Esta tarea había sido ciertamente facilitada por don
Fermín, pues para darme coraje, había tenido el buen tino de dejar a mitad del
estrecho zaguán de la casa un farolito encendido, cuya luz se filtraba hacia el
callejón por las anchas hendijas de la agrietada puerta.
Faltaba sólo ahora recorrer la otra mitad del
callejón para salir triunfante por la calle Santa Catalina, seguir por los
portales de San Agustín y de la Municipalidad, luego por Ejercicios y
finalmente desembocar en Palacio Viejo, donde mi madre, hermanos y vecinos me
aguardaban con verdadera ansiedad. Desde luego, yo ingresaría con aires de gran
importancia, afirmando frases de sobrado efectismo, como si hubiese conquistado
el mundo entero. Todo esto pensaba.
E inicié el camino de regreso con la palpable prueba
entre mis manos.
Habría caminado unos cinco metros, cuando de pronto,
me topé —quizá éste sea el verdadero término—, nada menos que con el fantasmal
fraile sin cabeza. Tan luego yo, descreído en este tipo de apariciones.
Naturalmente, quedé helado, o mejor diré
transpirando un sudor frío, característico de la impresión que dicen se apodera
de las víctimas del terror y el pánico.
El hecho cierto fue que tan fantástica como
amenazadora visión se acercaba hacia mí, con paso lento y desacompasado.
Pero, ¿efectivamente esta figura de fraile carecía
de cabeza? En verdad, no se le distinguían facciones de la cara o figura de
cabeza, pero en cambio llevaba levantada sobre los hombros la clásica capucha
franciscana.
Para detener o amortiguar mi impresión de susto,
traté no obstante de descubrir la cara del tan raro fantasma, aprovechando una
franja de tenue luz proveniente del débil farolillo dejado por el zapatero, que
se filtraba por una de las hendiduras de la puerta. Pero no vi dentro de la
capucha más que una sombra provocada por el vacío. ¡Entonces era verdad aquello
de la nocturna aparición del fraile sin cabeza!
A todo esto, el fantasma avanzaba cada vez más.

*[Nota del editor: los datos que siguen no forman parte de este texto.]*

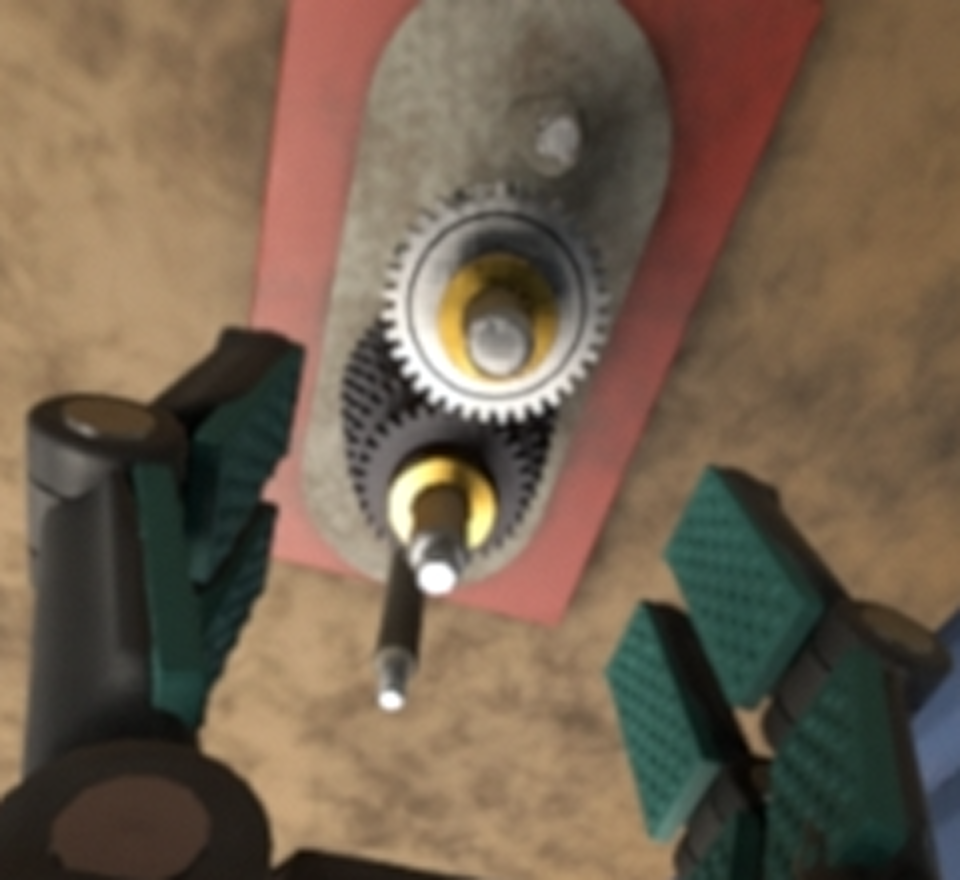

Cuando se encontraba ya a un escaso metro del lugar
donde el terror me había paralizado, la tensión de mis nervios, para mis pocos
años, no pudo resistir más, y creo que caí sin sentido, o seguramente ahogado
por una emoción que me nublaba la vista y me impedía correr. Los oídos me
zumbaban como un enfurecido colmenar.
Calculo que pasarían unos diez minutos cuando al
recuperar a medias el sentido, oí una amable voz que me decía:
—¿Qué haces a esta hora en el callejón de la
Catedral?... ¡No te asustes!... soy yo, Fray Palomino.
Ciertamente era Fray Palomino, el bondadoso frailecito
a quien había conocido de vista en oficios religiosos y en procesiones
callejeras.
Al ver que no reaccionaba yo en la medida en que
él deseaba, aún me aclaró para alejarme
por completo de toda duda:
—Te repito que soy yo, Fray Palomino; me he retrasado
arreglando en la Catedral el altar de San José, pues mañana, o mejor dicho hoy,
es su fiesta y necesitaba engalanarlo
con manteles nuevos y muchas flores para la misa de comunión que será celebrada
a las 7 de la mañana, es decir dentro de
pocas horas.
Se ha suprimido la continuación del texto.